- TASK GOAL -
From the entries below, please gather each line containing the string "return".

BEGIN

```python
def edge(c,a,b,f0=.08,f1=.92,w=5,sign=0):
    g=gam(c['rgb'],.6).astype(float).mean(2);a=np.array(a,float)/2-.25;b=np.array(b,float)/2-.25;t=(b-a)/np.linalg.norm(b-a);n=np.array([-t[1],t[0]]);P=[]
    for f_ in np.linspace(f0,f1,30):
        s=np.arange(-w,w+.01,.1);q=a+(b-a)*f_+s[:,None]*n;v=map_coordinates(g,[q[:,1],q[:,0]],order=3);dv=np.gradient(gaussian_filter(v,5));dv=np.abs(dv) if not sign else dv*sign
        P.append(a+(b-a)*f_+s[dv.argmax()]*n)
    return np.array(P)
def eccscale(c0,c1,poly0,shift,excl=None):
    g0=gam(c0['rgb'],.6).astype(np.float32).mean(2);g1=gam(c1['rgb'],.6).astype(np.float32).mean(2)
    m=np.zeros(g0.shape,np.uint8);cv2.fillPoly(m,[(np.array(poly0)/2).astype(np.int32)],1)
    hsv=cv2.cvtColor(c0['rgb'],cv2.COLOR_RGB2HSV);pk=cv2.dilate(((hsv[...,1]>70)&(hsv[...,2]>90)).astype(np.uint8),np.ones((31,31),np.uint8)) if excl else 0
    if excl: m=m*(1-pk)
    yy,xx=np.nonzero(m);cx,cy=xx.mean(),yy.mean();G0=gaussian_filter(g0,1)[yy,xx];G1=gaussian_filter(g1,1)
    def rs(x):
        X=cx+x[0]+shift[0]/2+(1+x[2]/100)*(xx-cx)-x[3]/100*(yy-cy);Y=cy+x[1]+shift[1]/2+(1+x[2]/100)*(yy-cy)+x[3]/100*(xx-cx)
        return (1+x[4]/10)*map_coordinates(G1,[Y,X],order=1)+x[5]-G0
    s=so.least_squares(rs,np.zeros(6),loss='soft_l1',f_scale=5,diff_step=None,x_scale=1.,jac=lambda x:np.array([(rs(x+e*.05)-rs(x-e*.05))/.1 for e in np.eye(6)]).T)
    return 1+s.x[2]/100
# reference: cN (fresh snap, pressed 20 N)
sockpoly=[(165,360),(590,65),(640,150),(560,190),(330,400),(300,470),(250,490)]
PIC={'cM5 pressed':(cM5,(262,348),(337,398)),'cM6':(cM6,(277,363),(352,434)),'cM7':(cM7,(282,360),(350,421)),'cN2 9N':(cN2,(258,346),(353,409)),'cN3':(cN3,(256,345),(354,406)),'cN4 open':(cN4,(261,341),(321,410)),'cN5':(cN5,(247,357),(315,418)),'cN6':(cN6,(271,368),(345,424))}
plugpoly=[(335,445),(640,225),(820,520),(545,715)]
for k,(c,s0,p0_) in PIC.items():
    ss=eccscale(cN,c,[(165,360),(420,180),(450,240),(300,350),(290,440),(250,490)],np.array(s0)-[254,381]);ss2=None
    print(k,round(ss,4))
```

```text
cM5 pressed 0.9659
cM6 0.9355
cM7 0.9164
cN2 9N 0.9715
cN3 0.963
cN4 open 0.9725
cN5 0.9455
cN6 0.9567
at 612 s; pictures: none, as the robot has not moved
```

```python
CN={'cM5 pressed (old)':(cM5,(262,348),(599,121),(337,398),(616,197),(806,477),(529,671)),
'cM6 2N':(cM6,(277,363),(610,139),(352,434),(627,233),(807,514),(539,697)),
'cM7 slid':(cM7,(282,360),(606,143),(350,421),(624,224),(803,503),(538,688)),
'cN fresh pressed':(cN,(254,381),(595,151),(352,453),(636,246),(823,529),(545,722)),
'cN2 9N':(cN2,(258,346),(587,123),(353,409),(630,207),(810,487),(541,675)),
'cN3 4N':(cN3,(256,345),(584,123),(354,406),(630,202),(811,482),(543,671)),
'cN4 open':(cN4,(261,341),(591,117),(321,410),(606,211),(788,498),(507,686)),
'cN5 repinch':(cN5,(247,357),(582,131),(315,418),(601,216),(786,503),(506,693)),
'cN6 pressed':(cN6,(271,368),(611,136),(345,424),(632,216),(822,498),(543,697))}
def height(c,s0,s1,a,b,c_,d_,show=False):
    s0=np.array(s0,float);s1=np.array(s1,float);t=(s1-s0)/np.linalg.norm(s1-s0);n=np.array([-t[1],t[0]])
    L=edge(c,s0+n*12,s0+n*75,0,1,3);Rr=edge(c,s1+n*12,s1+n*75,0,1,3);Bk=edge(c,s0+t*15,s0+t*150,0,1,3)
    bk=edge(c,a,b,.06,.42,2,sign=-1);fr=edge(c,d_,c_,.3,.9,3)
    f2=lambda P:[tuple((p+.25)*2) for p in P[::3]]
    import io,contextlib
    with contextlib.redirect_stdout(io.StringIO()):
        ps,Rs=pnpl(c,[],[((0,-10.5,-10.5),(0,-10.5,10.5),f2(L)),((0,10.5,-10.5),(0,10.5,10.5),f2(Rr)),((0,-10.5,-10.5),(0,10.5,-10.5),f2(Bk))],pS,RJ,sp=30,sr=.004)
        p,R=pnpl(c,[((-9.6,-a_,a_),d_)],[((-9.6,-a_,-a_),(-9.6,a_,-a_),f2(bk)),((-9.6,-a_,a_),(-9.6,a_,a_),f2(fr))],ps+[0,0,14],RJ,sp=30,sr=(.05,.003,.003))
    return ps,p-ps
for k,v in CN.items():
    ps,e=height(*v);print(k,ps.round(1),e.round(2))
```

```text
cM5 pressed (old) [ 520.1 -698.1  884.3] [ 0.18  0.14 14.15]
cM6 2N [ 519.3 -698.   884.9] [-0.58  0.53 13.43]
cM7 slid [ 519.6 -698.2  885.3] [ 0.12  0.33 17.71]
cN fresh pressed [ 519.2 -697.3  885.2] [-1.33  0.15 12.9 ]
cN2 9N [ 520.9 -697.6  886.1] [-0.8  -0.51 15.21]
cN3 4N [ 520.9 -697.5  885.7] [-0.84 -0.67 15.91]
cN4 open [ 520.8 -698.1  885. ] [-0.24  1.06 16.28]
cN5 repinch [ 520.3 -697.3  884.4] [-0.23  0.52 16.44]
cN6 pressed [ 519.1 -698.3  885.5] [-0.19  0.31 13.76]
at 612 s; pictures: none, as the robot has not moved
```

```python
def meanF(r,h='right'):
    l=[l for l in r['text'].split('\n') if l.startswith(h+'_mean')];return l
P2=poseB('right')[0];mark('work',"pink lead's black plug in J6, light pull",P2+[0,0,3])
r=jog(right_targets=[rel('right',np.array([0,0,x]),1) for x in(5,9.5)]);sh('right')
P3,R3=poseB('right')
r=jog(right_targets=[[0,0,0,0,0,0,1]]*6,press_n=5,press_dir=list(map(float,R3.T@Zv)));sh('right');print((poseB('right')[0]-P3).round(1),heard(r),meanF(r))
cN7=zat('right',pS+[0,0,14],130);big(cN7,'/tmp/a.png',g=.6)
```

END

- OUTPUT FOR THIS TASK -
    return np.array(P)
        return (1+x[4]/10)*map_coordinates(G1,[Y,X],order=1)+x[5]-G0
    return 1+s.x[2]/100
    return ps,p-ps
    l=[l for l in r['text'].split('\n') if l.startswith(h+'_mean')];return l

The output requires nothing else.